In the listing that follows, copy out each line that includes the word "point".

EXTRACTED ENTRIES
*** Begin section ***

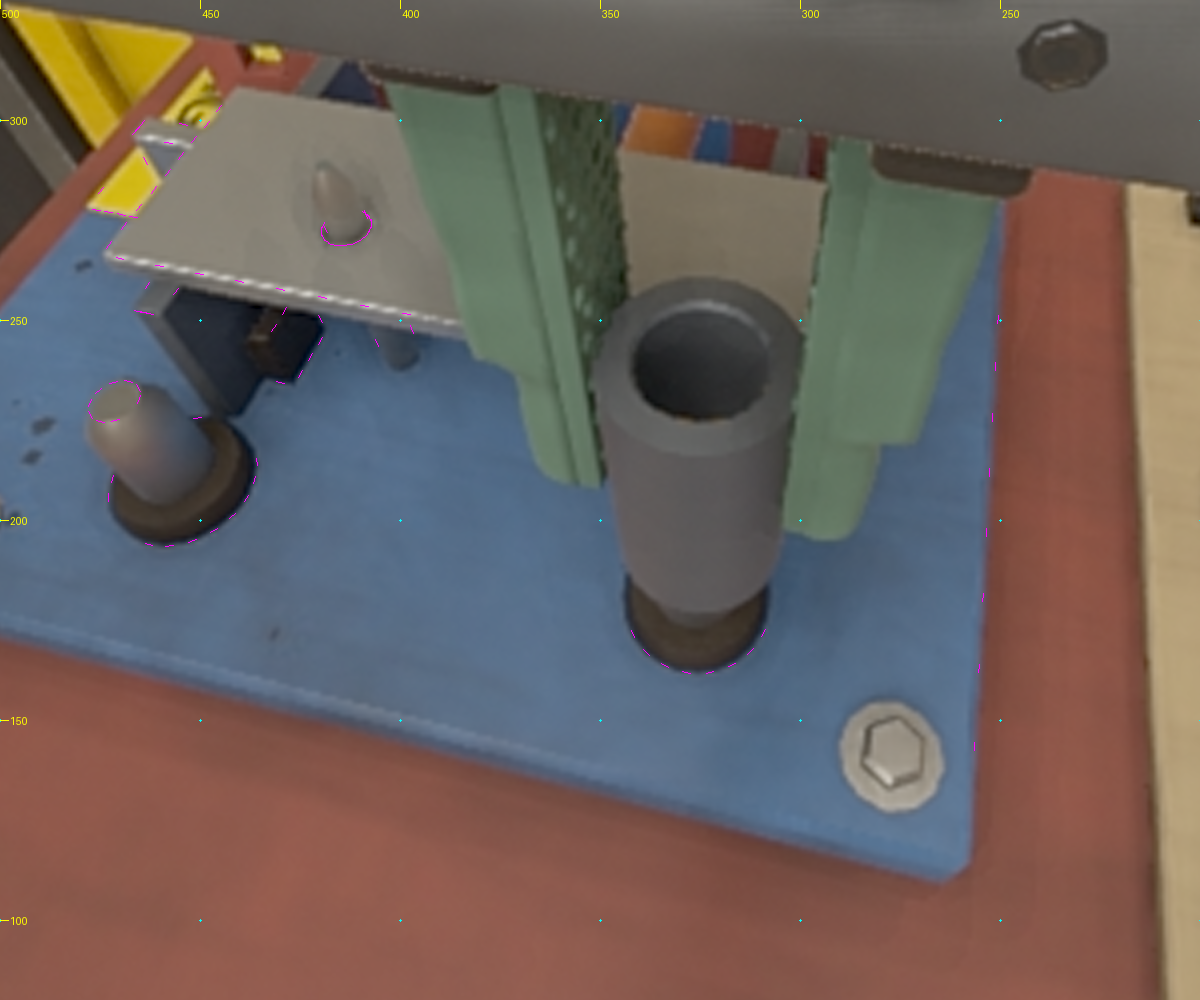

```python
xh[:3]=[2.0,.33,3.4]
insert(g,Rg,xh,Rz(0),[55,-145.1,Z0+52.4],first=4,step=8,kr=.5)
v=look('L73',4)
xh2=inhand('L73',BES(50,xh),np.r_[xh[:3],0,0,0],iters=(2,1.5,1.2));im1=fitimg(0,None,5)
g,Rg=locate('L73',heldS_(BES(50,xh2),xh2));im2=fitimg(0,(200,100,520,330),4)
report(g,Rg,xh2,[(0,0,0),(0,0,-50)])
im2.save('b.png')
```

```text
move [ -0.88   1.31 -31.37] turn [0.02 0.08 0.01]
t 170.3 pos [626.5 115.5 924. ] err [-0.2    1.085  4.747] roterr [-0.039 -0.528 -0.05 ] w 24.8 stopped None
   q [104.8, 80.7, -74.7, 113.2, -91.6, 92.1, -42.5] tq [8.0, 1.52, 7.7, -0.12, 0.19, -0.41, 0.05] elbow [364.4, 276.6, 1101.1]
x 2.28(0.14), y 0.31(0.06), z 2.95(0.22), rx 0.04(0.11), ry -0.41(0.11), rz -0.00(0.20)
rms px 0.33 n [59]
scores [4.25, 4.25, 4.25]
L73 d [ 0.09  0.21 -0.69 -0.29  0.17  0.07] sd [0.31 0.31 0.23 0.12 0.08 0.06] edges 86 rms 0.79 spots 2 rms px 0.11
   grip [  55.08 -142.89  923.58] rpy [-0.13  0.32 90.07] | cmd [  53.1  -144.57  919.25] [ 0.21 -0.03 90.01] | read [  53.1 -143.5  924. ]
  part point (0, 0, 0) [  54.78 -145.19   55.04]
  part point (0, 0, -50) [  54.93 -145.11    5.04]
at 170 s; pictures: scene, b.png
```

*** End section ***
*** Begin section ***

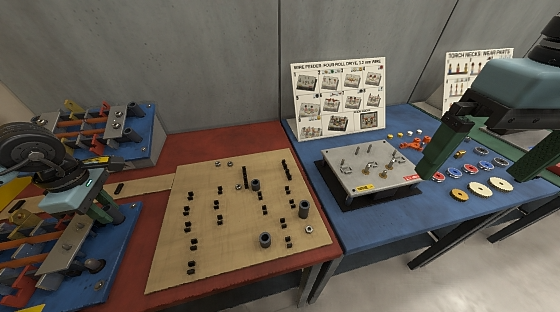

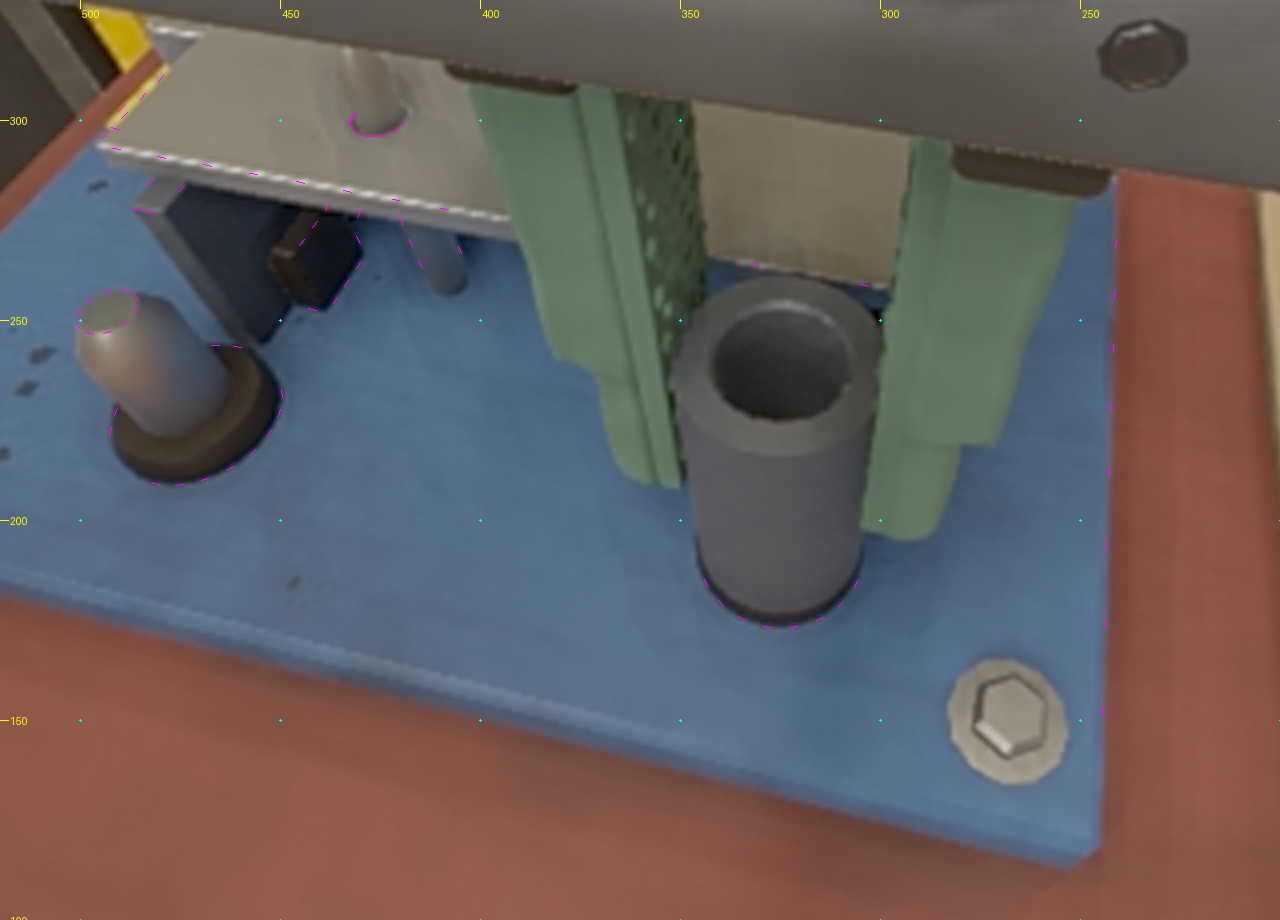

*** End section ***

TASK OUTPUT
  part point (0, 0, 0) [  54.78 -145.19   55.04]
  part point (0, 0, -50) [  54.93 -145.11    5.04]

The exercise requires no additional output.